All’incontro di venerdì erano presenti, oltre al capogruppo dell’azienda, anche Francesco Zoila, assessore Provinciale al Lavoro, Nicola Di Giovannantonio, direttore della Confindustria di Teramo, Fabrizio Spadaio e Giuseppe Izzi della Confindustria di Ascoli Piceno, e per i sindacati Antonio Liberatori, Franco Di Ventura, Giampiero Dozzi e Gianluca Di Girolamo, rispettivamente della Fim – Cisl, della Fiom – Cgil, e della Uilm – Uil di Teramo.

L’Atr Group di Colonnella, ditta specializzata nella progettazione, prototipazione e realizzazione di parti strutturali e componentistica in materiali compositi avanzati in fibra di carbonio, produce telai, carrozzerie e componenti vari in carbonio per le maggiori case automobilistiche europee, fra le quali Ferrari, Maserati, Porche, Lamborghini, Peugeot, Renault, Bmw.

«Seppure confermate le commesse nel settore automobilistico – hanno specificato i rappresentanti aziendali – dobbiamo riconoscere però che il mercato è fortemente influenzato dalle dinamiche internazionali».

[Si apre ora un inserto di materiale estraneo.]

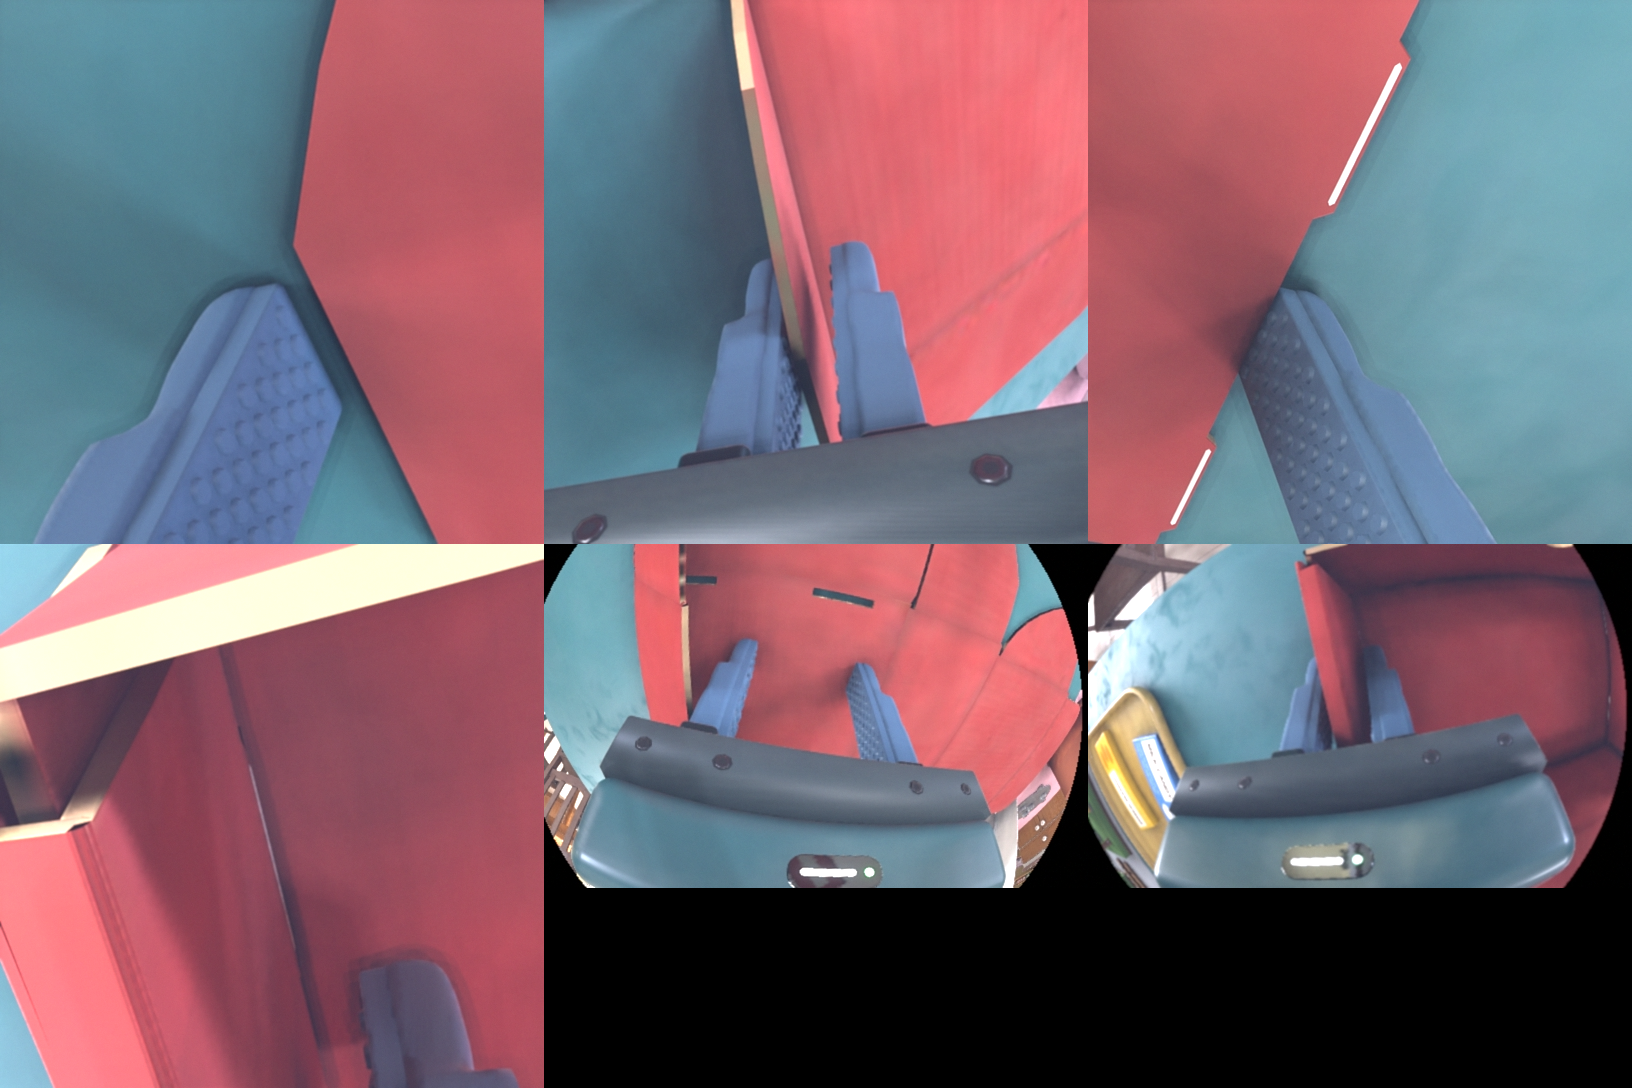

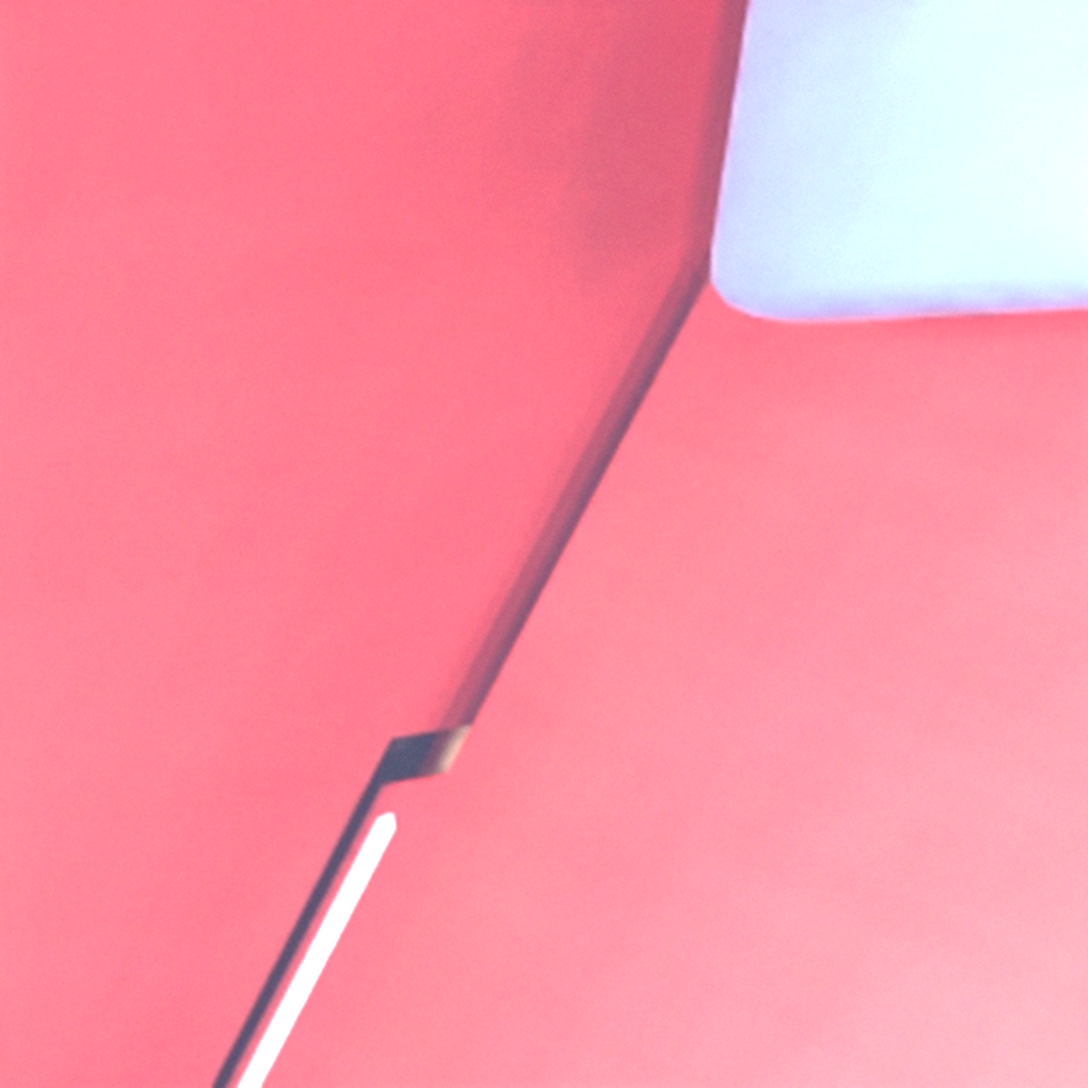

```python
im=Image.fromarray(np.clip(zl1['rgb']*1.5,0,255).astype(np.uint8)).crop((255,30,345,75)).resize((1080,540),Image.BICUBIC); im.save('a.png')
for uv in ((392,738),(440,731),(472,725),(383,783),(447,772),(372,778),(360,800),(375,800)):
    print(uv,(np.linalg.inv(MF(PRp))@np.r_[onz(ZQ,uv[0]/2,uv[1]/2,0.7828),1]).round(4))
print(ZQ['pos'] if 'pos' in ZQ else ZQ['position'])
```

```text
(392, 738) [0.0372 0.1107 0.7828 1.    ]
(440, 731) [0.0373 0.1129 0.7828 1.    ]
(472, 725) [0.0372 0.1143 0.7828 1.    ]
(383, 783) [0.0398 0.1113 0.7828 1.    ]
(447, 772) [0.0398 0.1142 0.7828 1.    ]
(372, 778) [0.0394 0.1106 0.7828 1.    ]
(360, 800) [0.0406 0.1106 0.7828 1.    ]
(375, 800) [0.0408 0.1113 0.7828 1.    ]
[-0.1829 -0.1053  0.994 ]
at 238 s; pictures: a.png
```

Nell’incontro in Provincia si è parlato di consolidamento debitorio da parte dell’azienda, con una pianificazione finanziaria che sarebbe condivisa con il sistema bancario e i fornitori. L’Atr inoltre ha assicurato che entro il primo semestre del 2008 saranno liquidati gli ex dipendenti che ancora vantano crediti. I sindacati hanno preso atto delle dichiarazioni aziendali, ma hanno rilevato il permanere di forti preoccupazioni legate al mantenimento dei livelli occupazionali e, nel complesso, alle prospettive del gruppo.

«La Provincia si impegna a proseguire l’attività di consulenza fin qui svolta ai vari livelli – ha spiegato Francesco Zoila – partendo dalla Regione Abruzzo fino al Ministero dello Sviluppo Economico. Credo sia importante coinvolgere a tal proposito anche la Regione Marche in previsione della prossima verifica fissata entro febbraio 2008».
Il gruppo Atr, complessivamente, occupa circa 900 dipendenti. Due rami d’azienda sono stati “affittati” alla Lamborghini e alla Fiat-Ferrari. Circa due anni fa è iniziata una crisi aziendale per la quale, la Provincia, ha immediatamente attivato un tavolo istituzionale: prima a livello locale e poi al Ministero Economico seguendo le procedure per la concessione della cassa integrazione e la richiesta di attivazione di un Fondo di salvataggio per le aziende in crisi.